Un prénom pour la vie
Charivari
Bientôt on fête les Nicolas, puis les Jésus. Donner un prénom, c’est plus qu’une histoire de goût, c’est un désir de trajectoire, une ambition. Angoisse?

Ils ont pensé à Agathe, mais ont finalement préféré Romane. Parce que c’est plus combatif, plus conquérant. Un empire pour une petite fille, ce devrait suffire. On connaît tous une ou deux Lucie. Prénom lumière, beau en toute saison, plus scintillant encore en hiver. Qui a déjà rencontré un Gontran? ou un Gonzague?
Les prénoms. Si vous êtes comme moi, vous vivez l’enfer quand vous devez présenter à votre chéri(e) des connaissances, parfois même des amis. On reconnaît et l’on apprécie la personne, mais rien ne vient. Le trou noir. J’ai une explication à ce handicap. Non, ce n’est pas l’âge, car j’ai toujours connu ce gap. C’est plus freudien. Si j’oublie les prénoms, c’est parce que je n’aime pas le mien. Trop long, trop autoritaire, trop de «r» qui font barrière. Quand j’étais petite, je rêvais de m’appeler Sonia. Ou Lina, comme ma grand-mère.
J’ai retenu la leçon et juré que le prénom de mon premier enfant aurait au moins 3 «a», fille ou garçon. De quoi ouvrir ce nouveau-né sur le monde et que sa vie se chante a cappella. Ce fut fait et, depuis, «ma petite est comme l’eau, elle est comme l’eau vive. Elle court comme un ruisseau que les enfants poursuivent»… Plus concrètement, mon aînée étudie la socioanthropologie dans une capitale européenne qui vient d’être bousculée par l’actualité, je ne pouvais mieux espérer.
Et là, vient la question que tous les futurs parents se posent avec un mélange d’angoisse et d’excitation. Le prénom fait-il la personne? A-t-il ce pouvoir d’influencer le cours d’une vie? Je pense que oui. Et tous les dictionnaires de prénoms qui travaillent pour leur légitimation le pensent aussi. Une Irène ne sera pas de la même eau qu’une Lola. Un Jean-Albert ne vibrera pas à la même corde qu’un Matteo. Ou, comme le chante Linda Lemay dans «Alphonse», «Alphonse, ça s’lance pas en affaires/Ça s’fait manger la laine sur l’dos/Même si papa était prospère, Alphonse il repart à zéro».

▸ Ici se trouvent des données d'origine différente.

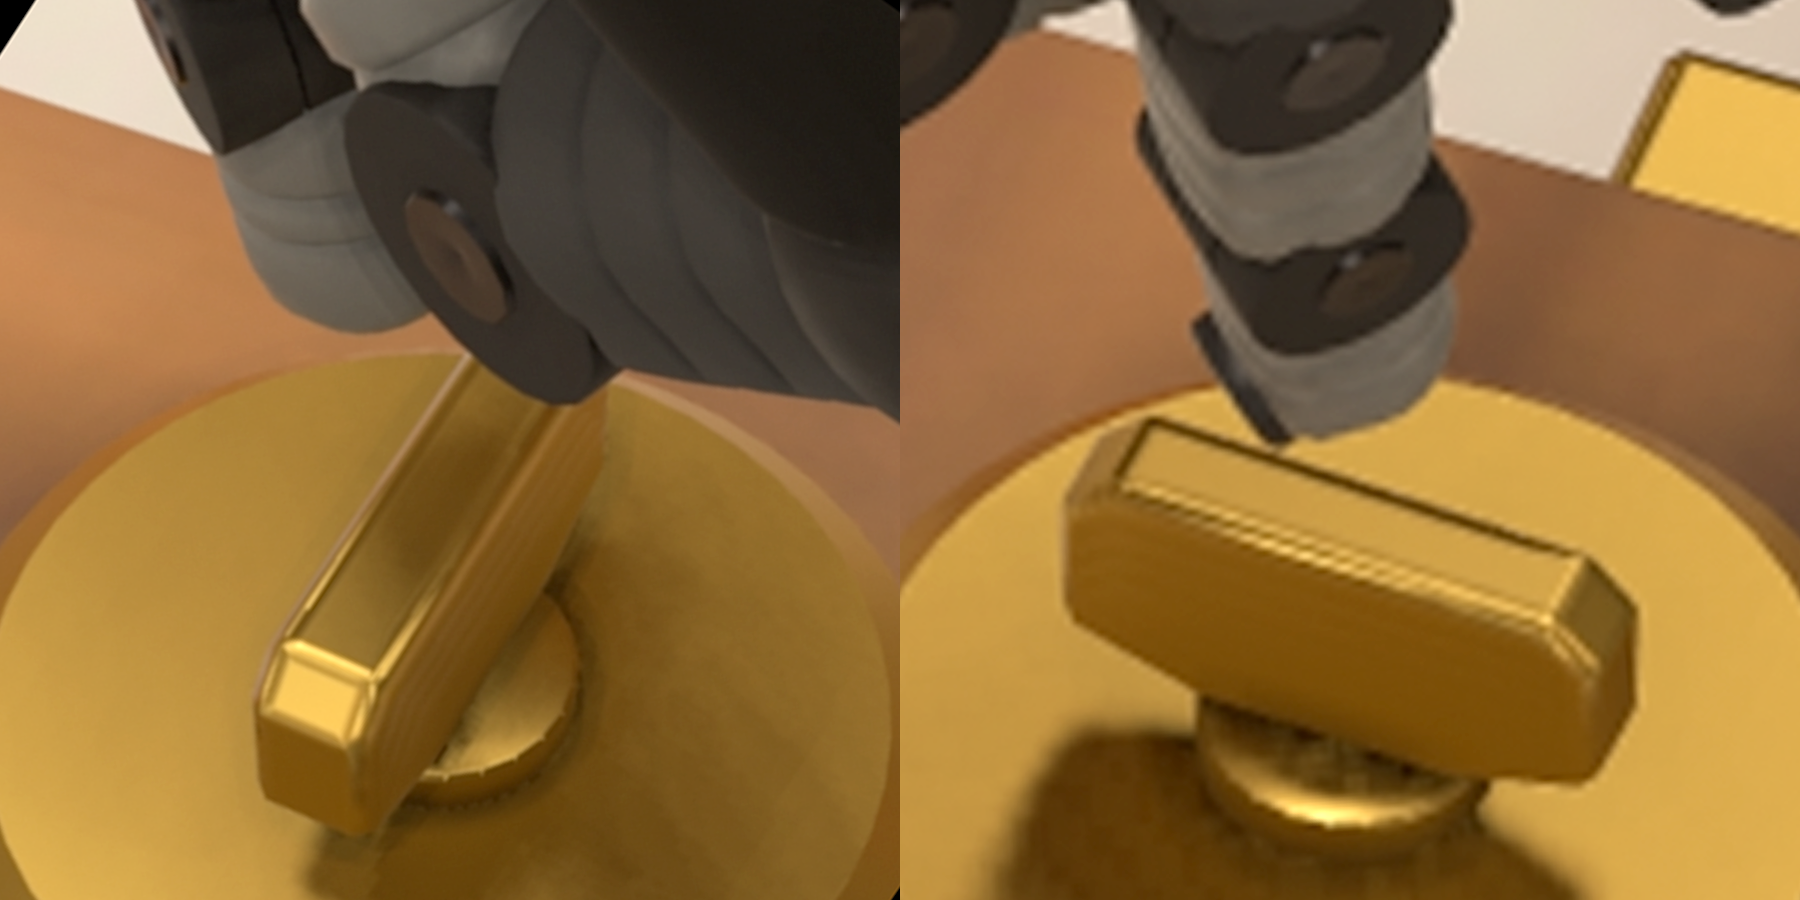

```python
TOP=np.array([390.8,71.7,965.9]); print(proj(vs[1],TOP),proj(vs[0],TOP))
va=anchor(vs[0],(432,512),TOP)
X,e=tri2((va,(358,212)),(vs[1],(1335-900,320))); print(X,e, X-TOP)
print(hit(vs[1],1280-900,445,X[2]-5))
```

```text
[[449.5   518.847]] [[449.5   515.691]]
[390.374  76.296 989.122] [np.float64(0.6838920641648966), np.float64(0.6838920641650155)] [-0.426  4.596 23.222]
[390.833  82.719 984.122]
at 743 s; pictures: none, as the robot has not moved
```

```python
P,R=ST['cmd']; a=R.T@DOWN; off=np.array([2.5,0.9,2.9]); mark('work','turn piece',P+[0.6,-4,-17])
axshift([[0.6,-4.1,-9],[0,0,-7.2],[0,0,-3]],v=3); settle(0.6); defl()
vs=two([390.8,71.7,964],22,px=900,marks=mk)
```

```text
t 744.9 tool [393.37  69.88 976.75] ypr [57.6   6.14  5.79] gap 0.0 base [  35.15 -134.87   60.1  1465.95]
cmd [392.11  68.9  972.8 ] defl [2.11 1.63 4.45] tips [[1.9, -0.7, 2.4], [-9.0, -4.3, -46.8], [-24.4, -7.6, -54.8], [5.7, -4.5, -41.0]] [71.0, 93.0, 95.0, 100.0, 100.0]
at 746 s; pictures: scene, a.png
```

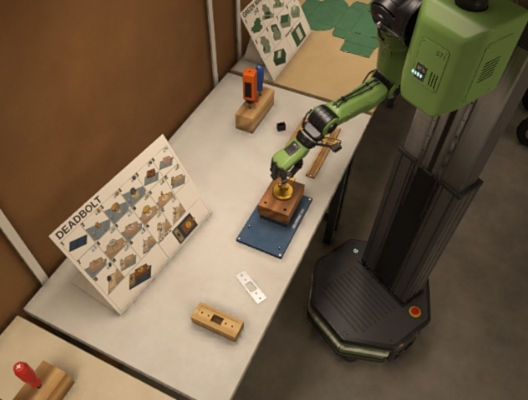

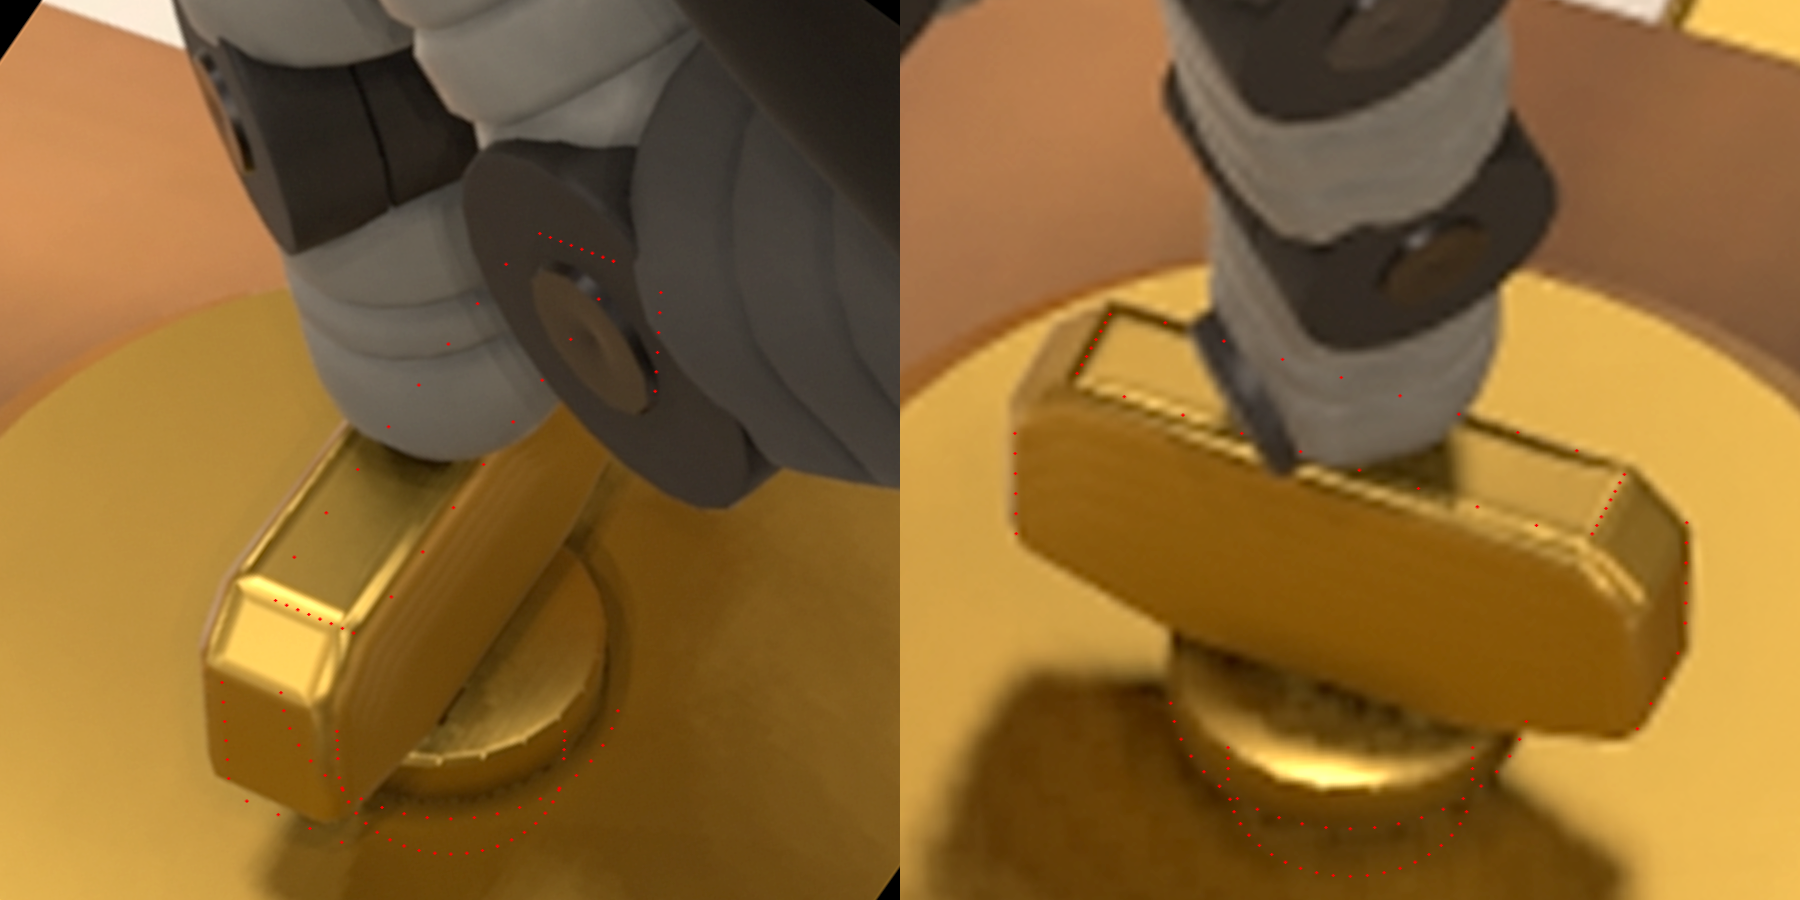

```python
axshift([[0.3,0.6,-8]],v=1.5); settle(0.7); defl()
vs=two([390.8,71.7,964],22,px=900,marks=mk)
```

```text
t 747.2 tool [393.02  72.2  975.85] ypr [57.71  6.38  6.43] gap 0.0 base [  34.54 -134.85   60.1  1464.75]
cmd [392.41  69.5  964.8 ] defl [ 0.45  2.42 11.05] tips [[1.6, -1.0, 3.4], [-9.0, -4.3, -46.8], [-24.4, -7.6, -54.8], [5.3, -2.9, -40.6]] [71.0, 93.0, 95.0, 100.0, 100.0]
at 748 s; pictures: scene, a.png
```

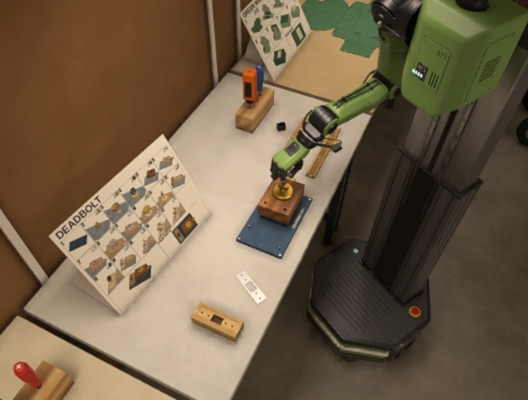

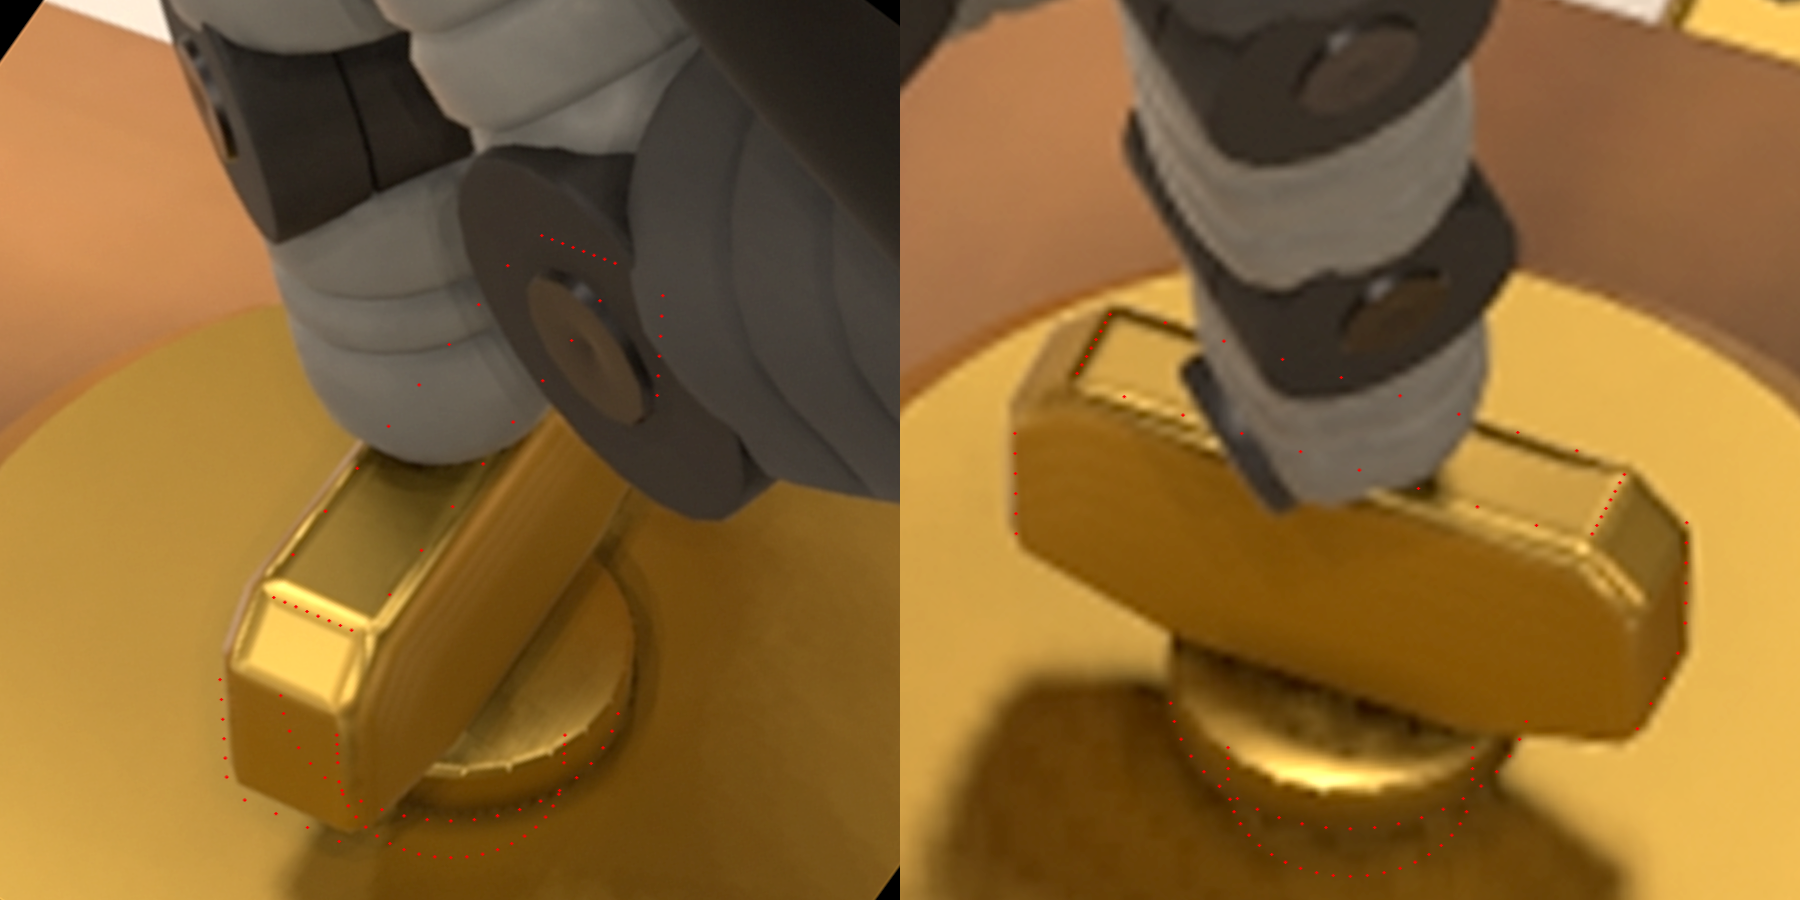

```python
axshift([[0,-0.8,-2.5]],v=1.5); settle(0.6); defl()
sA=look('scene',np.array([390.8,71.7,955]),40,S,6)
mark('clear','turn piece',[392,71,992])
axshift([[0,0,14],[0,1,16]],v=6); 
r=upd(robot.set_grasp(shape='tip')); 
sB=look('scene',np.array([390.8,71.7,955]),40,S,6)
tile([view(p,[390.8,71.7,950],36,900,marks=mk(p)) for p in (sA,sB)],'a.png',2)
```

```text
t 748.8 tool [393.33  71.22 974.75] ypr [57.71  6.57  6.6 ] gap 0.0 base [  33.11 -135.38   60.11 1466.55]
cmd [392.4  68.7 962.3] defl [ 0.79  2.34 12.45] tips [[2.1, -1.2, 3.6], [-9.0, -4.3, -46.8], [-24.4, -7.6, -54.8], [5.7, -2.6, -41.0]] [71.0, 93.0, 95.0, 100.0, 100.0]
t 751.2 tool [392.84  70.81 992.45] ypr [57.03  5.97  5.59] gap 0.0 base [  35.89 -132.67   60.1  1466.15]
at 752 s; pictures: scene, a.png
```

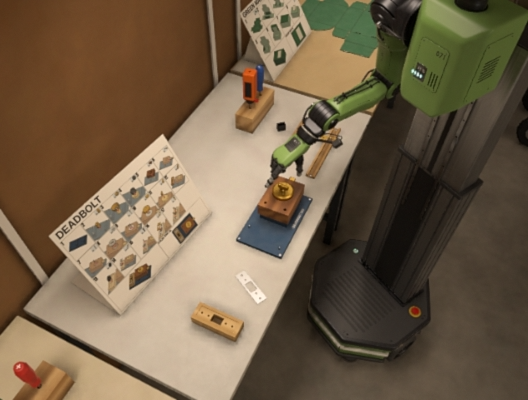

Bien sûr, les rationnels diront qu’il peut y avoir des Pierre couards et des Pierre courageux. Des Alexandre expansifs et des Alexandre secrets. Des Bernard rigolards et des Bernard sérieux. Je ne pourrai que leur donner raison. Ce qui est sûr, et qui mettra tout le monde d’accord, c’est qu’il y a des prénoms interdits. Le tout aussi excellent film Le Prénom en fait la brillante démonstration avec Adolf, en effet un peu compliqué à porter.
Dans quelques jours, on fêtera les Nicolas, puis les Jésus. Plutôt les Nicolas, donc, car les Jésus ne courent pas les rues.